Plus qu’un symbole. Dans l’immense site d’Arianegroup, à la lisière de la forêt de Vernon (Eure), dans l’un des multiples halls d’assemblage de la zone, les salariés de la start-up MaiaSpace ont pris possession des lieux. Ils commencent à assembler le prototype de leur minilanceur dans le bâtiment A37, au cœur même de l'endroit où ont été produits les moteurs des premières fusées Ariane depuis le début des années 1970.

Malgré l’ancienneté de la structure, le grand hall d’assemblage avec ses ponts roulants est suffisamment haut et long pour manipuler à l'horizontale les tronçons de fusée d’une dizaine de mètres de long et de plus de 3,5 m de diamètre. «Ce hall d’assemblage a été utilisé pour les fusées d’Ariane 1 à Ariane 4. En termes de dimensions, il correspond parfaitement à nos besoins pour une production en série. Les moteurs arriveront directement d’un bâtiment voisin», explique Jean-Michel Sannino, directeur de l’usine MaiaSpace à Vernon. Le responsable est lui-même un ancien… d’ArianeGroup, où il travaillait sur les programmes du futur.

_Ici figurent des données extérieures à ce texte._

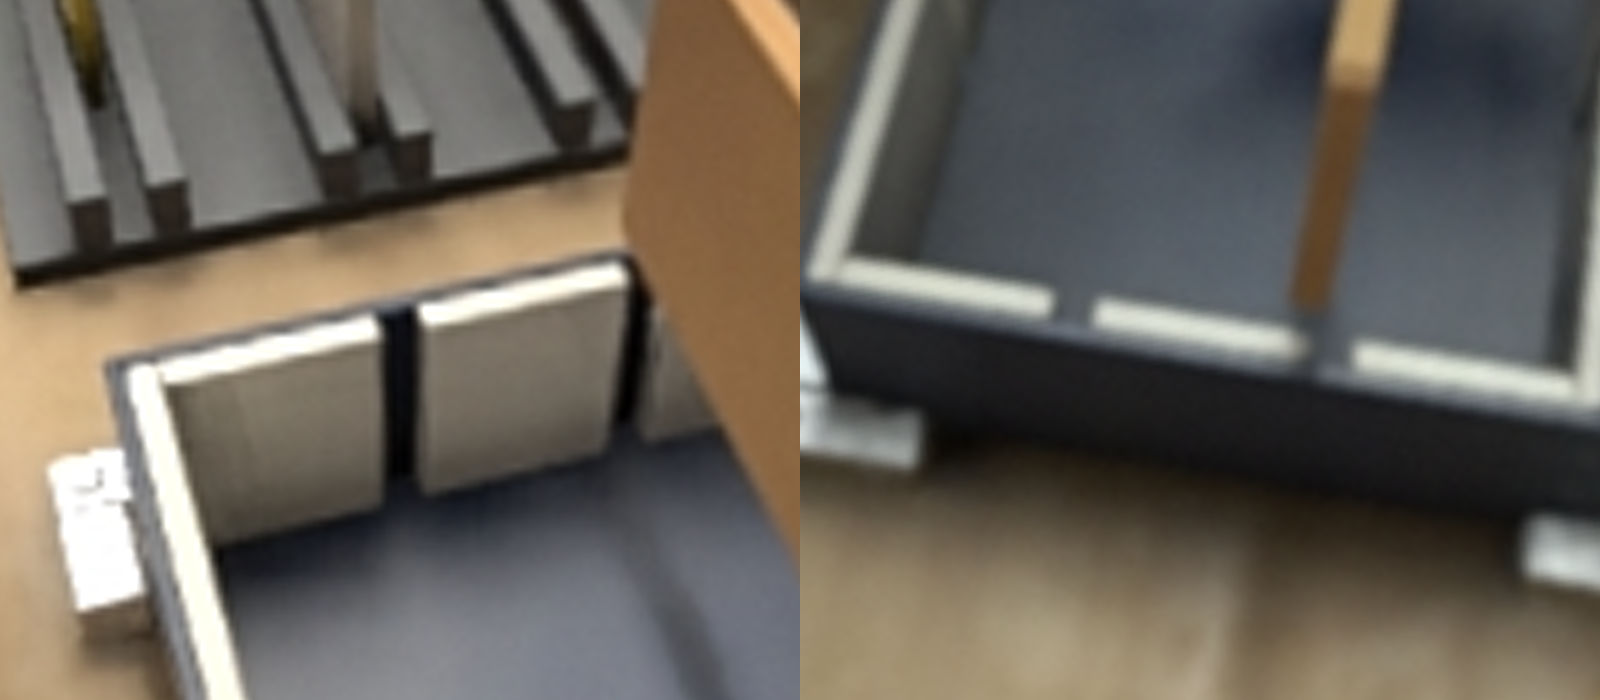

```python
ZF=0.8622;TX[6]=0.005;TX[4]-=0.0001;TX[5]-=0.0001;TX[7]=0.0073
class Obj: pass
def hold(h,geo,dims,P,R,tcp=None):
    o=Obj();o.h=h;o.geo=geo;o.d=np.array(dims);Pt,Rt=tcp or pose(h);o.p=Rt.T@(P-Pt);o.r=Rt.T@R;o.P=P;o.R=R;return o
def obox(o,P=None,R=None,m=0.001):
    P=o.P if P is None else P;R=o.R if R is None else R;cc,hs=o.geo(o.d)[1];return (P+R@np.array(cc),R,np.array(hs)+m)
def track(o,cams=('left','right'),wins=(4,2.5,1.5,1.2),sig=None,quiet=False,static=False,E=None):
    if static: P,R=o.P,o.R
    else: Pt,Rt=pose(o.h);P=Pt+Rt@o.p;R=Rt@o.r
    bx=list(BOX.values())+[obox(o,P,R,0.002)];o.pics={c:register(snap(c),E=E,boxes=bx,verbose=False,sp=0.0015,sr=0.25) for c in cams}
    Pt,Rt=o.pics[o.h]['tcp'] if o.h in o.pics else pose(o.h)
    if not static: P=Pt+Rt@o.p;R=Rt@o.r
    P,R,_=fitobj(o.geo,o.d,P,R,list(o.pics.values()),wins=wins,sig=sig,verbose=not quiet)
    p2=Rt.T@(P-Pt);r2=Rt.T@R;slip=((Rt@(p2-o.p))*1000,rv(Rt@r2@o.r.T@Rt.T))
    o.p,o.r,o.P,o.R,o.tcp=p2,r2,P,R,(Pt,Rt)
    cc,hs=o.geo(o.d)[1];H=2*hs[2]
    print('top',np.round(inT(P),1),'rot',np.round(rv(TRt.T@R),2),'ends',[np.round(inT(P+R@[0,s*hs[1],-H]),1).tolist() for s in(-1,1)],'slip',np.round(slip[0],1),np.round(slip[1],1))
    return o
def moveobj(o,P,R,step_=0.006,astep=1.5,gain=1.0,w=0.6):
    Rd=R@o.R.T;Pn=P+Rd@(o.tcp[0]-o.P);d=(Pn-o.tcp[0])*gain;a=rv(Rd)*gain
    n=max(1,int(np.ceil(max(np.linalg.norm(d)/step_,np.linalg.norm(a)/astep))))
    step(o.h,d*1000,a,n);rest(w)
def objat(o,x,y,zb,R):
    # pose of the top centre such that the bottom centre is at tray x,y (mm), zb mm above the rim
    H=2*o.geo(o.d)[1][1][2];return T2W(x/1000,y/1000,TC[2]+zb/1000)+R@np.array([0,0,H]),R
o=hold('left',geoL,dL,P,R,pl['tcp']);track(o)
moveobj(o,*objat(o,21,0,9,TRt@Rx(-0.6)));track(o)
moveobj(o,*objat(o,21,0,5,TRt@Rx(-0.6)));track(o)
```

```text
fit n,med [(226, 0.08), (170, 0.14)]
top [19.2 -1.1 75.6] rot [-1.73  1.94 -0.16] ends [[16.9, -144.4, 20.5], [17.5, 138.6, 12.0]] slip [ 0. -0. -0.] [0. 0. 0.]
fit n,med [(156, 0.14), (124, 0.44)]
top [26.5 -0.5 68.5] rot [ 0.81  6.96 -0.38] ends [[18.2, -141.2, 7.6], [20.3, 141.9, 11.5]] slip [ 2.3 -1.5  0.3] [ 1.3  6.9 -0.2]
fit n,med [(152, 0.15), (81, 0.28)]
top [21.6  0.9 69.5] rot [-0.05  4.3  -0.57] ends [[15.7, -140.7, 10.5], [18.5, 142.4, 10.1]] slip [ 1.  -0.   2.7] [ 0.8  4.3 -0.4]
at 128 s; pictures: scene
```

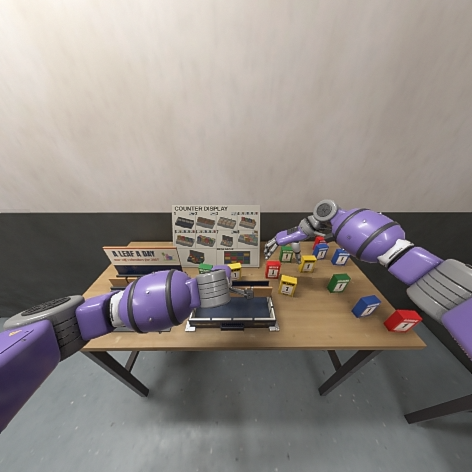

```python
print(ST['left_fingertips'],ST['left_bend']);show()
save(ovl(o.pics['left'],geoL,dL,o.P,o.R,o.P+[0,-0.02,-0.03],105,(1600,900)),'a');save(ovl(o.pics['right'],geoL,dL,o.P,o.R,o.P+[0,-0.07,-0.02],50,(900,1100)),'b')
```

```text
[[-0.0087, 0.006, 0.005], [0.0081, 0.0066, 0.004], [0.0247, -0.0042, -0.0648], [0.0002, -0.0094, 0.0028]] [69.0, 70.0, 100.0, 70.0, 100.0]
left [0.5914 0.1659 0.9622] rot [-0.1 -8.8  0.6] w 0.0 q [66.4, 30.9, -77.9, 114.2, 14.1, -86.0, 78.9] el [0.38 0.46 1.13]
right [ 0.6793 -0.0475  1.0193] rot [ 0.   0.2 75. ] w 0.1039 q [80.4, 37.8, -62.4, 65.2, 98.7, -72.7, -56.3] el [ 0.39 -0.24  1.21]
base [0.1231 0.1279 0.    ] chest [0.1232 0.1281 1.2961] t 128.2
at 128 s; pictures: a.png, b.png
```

A côté du minilanceur en construction patientent une poignée de réservoirs d’ergols de la taille d’un gros chauffe-eau. «On va les soumettre à des tests en pression et de température pour évaluer nos nouveaux procédés de soudure. Pour certains, on ira jusqu’aux limites» explique le directeur de l'usine. Une démarche typique du newspace ou l’on hésite pas à détruire pour apprendre. 

Court-circuiter la règle européenne du retour géographique

En avril 2022, la filiale d’ArianeGroup, société commune à Safran et Airbus, s’est lancée dans la course à la fabrication d’un minilanceur réutilisable. Sur ce segment, en Europe, les concurrents sont nombreux : l’espagnol PLD Space, le britannique Orbitex, les allemands RFA et Isar Aerospace ainsi que les français Latitude, HyprSpace, Sirius… Ces minilanceurs conçus pour mettre sur orbite des charges utiles entre 500 kg et 1,5 tonne espèrent se faire une place à côté des moyens et gros lanceurs déjà sur le marché. Comme la fusée Falcon 9 de SpaceX ou encore les lanceurs Vega C et Ariane 6 de l’agence spatiale européenne.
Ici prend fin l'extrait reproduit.